A lump sum may come as a pension strategy option from work, the result of your organization 401(k) savings, or your own IRA savings, and possibly as an inheritance. Your choice on how to handle retirement funds has a lot to do with your psychological makeup and risk tolerance.
Numerous retired people face the 'Lump Sum' challenge when retiring from their organization: 'Do I Need To take a lump sum which I'll manage for all or portion of my retirement funds - or simply annuitize it (like a retirement annuity) for a lifetime revenue and be done with management worries?' Let us consider a few of the benefits and drawbacks of each option for this pot of retirement funds.
Directly managing earnings from the lump sum through your own investment options and purchasing a set annuity signify two polar options for retirement funds. Examining the pros and cons of each will help you position yourself for a possible intermediate strategy.
Managing retirement funds demands time and effort. You need to research and select investments that will both develop your money to offset inflation, reduce loss to prevent market downturns, and include income creating investments that will permit monthly and emergency withdrawals that don't force untimely investment losses.
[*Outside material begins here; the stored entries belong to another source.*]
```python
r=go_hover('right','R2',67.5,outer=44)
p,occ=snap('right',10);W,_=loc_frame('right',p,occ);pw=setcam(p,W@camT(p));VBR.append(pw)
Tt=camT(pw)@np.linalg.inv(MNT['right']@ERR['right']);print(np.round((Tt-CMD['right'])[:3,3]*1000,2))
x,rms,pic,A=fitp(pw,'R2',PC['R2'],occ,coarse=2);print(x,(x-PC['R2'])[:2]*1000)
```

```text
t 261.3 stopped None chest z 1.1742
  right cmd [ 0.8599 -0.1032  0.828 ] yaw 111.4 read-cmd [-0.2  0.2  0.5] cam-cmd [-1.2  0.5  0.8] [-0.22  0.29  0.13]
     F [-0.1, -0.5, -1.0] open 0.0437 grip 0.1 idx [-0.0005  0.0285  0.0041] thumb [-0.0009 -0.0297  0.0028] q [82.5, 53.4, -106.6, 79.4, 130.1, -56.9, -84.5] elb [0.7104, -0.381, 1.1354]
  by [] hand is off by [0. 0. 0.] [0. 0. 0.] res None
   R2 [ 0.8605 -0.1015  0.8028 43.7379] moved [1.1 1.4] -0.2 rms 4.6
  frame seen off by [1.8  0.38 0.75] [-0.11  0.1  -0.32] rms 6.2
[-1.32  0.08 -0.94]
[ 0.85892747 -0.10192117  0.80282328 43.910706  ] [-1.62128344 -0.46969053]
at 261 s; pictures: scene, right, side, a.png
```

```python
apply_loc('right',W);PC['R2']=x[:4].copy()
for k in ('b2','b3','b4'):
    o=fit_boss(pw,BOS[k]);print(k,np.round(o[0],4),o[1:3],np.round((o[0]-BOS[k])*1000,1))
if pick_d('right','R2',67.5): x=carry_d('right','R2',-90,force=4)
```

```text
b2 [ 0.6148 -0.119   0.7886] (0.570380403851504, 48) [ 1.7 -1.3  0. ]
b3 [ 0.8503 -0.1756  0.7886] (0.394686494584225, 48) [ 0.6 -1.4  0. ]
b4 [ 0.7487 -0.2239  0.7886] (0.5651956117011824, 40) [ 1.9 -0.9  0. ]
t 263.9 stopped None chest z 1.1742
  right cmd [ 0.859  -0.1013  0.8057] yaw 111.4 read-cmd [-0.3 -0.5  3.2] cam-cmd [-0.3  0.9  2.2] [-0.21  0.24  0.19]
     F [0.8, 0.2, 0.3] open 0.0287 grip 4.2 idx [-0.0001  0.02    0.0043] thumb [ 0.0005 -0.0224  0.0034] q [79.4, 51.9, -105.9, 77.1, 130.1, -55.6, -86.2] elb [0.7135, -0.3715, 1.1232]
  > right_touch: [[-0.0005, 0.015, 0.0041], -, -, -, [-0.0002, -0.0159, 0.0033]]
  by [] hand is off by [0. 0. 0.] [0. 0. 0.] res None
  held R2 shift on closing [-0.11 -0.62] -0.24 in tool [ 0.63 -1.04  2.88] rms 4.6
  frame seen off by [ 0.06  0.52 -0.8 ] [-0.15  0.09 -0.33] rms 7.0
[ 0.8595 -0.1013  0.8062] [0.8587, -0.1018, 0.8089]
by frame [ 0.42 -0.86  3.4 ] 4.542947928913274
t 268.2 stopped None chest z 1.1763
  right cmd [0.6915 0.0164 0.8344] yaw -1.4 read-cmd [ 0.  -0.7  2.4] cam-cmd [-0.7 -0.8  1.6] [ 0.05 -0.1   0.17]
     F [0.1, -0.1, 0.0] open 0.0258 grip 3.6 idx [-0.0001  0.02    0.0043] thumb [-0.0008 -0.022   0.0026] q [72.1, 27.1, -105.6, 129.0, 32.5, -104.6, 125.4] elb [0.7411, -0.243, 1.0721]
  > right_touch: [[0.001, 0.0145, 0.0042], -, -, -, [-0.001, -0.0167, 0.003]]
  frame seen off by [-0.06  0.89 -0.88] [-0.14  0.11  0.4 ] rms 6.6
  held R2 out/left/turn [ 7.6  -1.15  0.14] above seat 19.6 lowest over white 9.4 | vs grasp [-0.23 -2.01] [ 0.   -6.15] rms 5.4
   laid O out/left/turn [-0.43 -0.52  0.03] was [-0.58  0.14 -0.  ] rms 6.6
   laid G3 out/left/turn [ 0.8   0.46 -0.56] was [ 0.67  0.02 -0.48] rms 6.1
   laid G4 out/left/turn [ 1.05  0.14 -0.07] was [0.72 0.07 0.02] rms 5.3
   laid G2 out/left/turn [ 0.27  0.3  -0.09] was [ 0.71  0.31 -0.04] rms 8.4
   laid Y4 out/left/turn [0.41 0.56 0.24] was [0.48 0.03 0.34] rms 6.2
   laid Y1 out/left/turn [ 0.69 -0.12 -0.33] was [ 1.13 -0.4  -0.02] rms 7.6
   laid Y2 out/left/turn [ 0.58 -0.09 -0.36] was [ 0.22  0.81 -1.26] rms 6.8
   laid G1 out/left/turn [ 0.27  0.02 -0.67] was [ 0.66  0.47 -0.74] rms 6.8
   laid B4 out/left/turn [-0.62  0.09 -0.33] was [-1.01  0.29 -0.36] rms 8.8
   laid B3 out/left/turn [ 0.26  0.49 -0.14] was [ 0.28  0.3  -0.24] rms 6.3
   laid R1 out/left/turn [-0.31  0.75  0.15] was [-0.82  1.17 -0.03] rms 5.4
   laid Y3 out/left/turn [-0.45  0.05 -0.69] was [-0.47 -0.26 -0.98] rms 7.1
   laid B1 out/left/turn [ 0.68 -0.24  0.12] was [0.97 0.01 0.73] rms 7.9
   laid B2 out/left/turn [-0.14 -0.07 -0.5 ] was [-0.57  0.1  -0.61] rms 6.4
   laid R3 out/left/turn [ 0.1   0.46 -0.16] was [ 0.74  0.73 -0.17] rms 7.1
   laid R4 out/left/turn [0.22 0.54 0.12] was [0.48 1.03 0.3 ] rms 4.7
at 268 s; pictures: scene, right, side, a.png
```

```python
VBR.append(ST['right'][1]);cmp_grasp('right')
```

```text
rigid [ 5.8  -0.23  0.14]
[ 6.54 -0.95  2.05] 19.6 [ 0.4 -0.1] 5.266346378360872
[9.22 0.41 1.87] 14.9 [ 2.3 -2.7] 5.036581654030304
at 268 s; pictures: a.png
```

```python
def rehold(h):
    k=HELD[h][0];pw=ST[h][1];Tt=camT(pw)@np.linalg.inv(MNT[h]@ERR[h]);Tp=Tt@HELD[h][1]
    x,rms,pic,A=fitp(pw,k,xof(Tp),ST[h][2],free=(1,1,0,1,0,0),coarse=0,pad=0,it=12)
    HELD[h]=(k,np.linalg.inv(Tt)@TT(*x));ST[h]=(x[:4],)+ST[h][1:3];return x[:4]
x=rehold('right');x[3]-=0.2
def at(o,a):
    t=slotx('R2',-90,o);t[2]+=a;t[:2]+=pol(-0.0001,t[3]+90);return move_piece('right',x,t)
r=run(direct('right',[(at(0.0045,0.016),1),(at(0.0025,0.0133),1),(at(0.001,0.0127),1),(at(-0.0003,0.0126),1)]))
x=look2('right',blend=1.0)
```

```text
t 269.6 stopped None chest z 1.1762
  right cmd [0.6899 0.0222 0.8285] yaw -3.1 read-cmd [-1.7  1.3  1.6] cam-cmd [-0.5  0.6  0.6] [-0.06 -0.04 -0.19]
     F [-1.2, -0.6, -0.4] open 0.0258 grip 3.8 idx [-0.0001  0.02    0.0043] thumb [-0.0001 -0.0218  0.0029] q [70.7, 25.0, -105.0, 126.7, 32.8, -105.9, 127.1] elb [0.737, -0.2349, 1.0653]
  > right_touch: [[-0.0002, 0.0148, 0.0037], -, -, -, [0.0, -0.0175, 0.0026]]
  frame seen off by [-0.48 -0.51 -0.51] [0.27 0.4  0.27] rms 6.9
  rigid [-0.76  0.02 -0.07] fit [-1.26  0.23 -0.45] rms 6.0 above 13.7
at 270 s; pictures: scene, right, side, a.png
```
You achieve these goals by properly allocating your retirement funds between equity and revenue investments, along with keeping some money equivalents including Certificates of deposit or cash market funds. Continually rebalancing your collection can help you capitalize on any benefits as well and keep you in accordance with your goals.
You must keep your withdrawals low - perhaps 3% to 4% in the early years - to make sure you will not consume your retirement funds as well quick. You do not want to use up all your assets in the event you face a serious market down turn and/or you live a long life.
The worry about running out of retirement funds - or nearly so - frightens a lot of people. That is exactly where your mental health makeup will come in and what tends to make an annuity always a reasonable option.
Taking a fixed annuity or buying an annuity relieves you of investment management worries by transforming your retirement funds into a fixed monthly payment for life. That payment may be for your life or your spouse's as well. Inflation, sadly, will erode the worth of your payments. Even at only a 2% inflation rate, a $2,000-a-month payment would lose a third of its buying power in twenty yrs. Also, taking an annuity limits access to your principal. That is a problem if urgent matters or for sudden expenses crop up.
The table summarizes the pros and cons of each. You are able to always discover an intermediate strategy that satisfies some worries of both extremes
Manage Retirement Funds or Annuitize it?
|Manage Your Lump Sum||Buy a Fixed Annuity|
|More potential for growth||Income assured|
|Can offset inflation||Lifetime payments|
|Withdraw at your own rate||Fixed income payments always|
|Cons:||Risk: Possible loss in investments||Inflation erodes payment value|
|Unpredictable markets||No access to principal|
You are able to split your retirement funds in 2 parts and purchase a fixed annuity with half and handle the rest. Your fixed annuity allows you to be more 'growth' oriented in your portfolio to counter the inflation results on your annuity payments. You can continually select later on to transform the self-managed portfolio to an annuity as well if you're sick and tired of controlling it.